Asoglu Ibrahim, Palamar Deniz, Akgün Kenan, Er Gunay, Sarı Hidayet
Department of Physical Medicine and Rehabilitation, Malatya Training and Research Hospital, Malatya, Türkiye.
Department of Physical Medicine and Rehabilitation, Cerrahpaşa Medical Faculty, Istanbul University-Cerrahpasa, Istanbul, Türkiye.
Turk J Phys Med Rehabil. 2024 Feb 1;70(1):90-97. doi: 10.5606/tftrd.2024.11943. eCollection 2024 Mar.
This study aimed to clinically and ultrasonographically evaluate enthesitis in patients with spondyloarthritis (SpA) and to determine enthesitis response to anti-tumor necrosis factor (TNF) treatment.
Thirty-one SpA patients (22 males, 9 females; mean age: 39.4±10.9 years; range, 22 to 60 years) who started anti-TNF treatment due to their high disease activity were included in the cross-sectional prospective study between May 2017 and January 2018. Ankylosing Spondylitis Disease Activity Score, Bath Ankylosing Spondylitis Disease Activity Index, Ankylosing Spondylitis Quality of Life Questionnaire, Bath Ankylosing Spondylitis Functional Index, and Bath Ankylosing Spondylitis Metrology Index were recorded. Maastricht Ankylosing Spondylitis Enthesitis Score (MASES) and Spondyloarthritis Research Consortium of Canada (SPARCC) Enthesitis Score were utilized for clinical enthesitis evaluation. Patients were ultrasonographically evaluated in accordance with the Madrid Sonographic Enthesitis Index (MASEI) by a blinded sonographer. Patients were clinically and ultrasonographically assessed at baseline and in the third month after the treatment.
In the initial evaluation, 24 (77.42%) of the patients had clinical enthesitis, and 30 (96.77%) of the patients had ultrasonographic enthesitis. After anti-TNF treatment, MASES, SPARCC, MASEI-structure, MASEI-thickness, MASEI-bursitis, MASEI-Doppler, MASEI-inflammatory, and MASEI-total scores significantly decreased (p<0.05). There was no significant change in MASEI-damage, MASEI-erosion, and MASEI-calcification scores following the therapy (p>0.05).
Anti-TNF treatment may improve clinical and ultrasonographic enthesitis, particularly inflammatory changes. Erosions and calcifications may not ameliorate after three months of anti-TNF treatment.

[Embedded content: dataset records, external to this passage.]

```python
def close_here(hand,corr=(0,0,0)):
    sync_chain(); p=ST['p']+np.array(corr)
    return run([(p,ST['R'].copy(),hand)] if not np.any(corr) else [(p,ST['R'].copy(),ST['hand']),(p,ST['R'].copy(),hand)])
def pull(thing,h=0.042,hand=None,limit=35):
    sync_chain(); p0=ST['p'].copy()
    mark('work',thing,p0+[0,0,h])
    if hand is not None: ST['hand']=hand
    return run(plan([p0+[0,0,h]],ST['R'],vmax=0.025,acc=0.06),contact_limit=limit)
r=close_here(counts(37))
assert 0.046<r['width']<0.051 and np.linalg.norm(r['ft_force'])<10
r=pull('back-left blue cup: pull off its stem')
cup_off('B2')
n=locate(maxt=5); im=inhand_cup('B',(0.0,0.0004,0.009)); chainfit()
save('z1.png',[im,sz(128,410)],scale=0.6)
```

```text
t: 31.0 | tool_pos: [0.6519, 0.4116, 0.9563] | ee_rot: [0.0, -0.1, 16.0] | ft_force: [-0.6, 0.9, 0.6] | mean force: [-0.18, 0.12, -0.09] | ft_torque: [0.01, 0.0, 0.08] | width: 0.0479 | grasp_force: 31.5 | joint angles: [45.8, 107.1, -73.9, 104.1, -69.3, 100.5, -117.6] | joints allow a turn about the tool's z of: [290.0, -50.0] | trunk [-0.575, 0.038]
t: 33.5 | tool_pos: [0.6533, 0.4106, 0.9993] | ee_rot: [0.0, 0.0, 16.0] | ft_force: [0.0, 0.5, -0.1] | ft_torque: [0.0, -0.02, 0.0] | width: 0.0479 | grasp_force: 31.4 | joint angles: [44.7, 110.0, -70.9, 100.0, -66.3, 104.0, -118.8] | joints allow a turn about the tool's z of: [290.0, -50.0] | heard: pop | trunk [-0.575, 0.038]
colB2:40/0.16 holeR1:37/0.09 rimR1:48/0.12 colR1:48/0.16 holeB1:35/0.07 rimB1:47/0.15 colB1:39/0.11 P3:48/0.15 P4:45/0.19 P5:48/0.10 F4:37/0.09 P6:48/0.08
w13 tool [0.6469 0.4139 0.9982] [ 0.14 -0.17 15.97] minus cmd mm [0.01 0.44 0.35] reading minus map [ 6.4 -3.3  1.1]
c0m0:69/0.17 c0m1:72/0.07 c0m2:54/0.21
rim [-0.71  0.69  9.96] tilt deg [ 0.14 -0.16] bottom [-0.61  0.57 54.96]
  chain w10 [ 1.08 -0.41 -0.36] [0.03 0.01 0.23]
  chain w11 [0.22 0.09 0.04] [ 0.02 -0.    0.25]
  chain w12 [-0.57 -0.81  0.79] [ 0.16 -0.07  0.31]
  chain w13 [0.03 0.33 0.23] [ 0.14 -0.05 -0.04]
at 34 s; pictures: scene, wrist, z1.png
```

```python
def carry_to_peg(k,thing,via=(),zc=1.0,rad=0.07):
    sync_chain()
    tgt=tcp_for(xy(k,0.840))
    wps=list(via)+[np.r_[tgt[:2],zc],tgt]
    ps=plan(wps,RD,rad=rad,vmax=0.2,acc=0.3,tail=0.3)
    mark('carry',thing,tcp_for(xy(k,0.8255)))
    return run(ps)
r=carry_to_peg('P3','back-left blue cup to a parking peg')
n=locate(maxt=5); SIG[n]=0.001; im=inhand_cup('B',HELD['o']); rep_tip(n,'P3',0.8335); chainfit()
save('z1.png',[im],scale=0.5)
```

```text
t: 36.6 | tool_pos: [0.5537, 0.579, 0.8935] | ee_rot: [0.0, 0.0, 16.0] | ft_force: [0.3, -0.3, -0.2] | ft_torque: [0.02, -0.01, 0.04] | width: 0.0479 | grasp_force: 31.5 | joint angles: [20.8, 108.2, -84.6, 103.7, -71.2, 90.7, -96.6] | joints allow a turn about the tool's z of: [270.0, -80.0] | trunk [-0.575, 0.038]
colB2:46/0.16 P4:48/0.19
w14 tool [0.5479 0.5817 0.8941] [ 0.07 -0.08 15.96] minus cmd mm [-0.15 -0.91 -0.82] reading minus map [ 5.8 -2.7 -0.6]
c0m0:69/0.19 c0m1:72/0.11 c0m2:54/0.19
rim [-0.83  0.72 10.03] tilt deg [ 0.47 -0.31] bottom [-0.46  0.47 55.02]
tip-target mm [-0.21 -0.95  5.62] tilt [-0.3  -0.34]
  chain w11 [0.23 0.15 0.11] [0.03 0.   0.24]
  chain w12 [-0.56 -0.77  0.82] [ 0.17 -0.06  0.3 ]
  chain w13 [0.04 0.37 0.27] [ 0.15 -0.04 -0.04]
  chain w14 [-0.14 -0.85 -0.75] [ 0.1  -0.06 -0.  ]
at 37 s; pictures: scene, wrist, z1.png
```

本研究旨在从临床和超声方面评估脊柱关节炎(SpA)患者的附着点炎,并确定附着点炎对抗肿瘤坏死因子(TNF)治疗的反应。
2017年5月至2018年1月期间,31例因疾病活动度高而开始接受抗TNF治疗的SpA患者(22例男性,9例女性;平均年龄:39.4±10.9岁;范围22至60岁)纳入了这项横断面前瞻性研究。记录强直性脊柱炎疾病活动评分、巴斯强直性脊柱炎疾病活动指数、强直性脊柱炎生活质量问卷、巴斯强直性脊柱炎功能指数和巴斯强直性脊柱炎测量指数。采用马斯特里赫特强直性脊柱炎附着点炎评分(MASES)和加拿大脊柱关节炎研究联盟(SPARCC)附着点炎评分进行临床附着点炎评估。由一名不知情的超声检查医师根据马德里超声附着点炎指数(MASEI)对患者进行超声评估。在基线和治疗后第三个月对患者进行临床和超声评估。
在初始评估中,24例(77.42%)患者有临床附着点炎,30例(96.77%)患者有超声附着点炎。抗TNF治疗后,MASES、SPARCC、MASEI-结构、MASEI-厚度、MASEI-滑囊炎、MASEI-多普勒、MASEI-炎症和MASEI-总分显著降低(p<0.05)。治疗后MASEI-损伤、MASEI-侵蚀和MASEI-钙化评分无显著变化(p>0.05)。
抗TNF治疗可能改善临床和超声附着点炎,尤其是炎症变化。抗TNF治疗三个月后,侵蚀和钙化可能不会改善。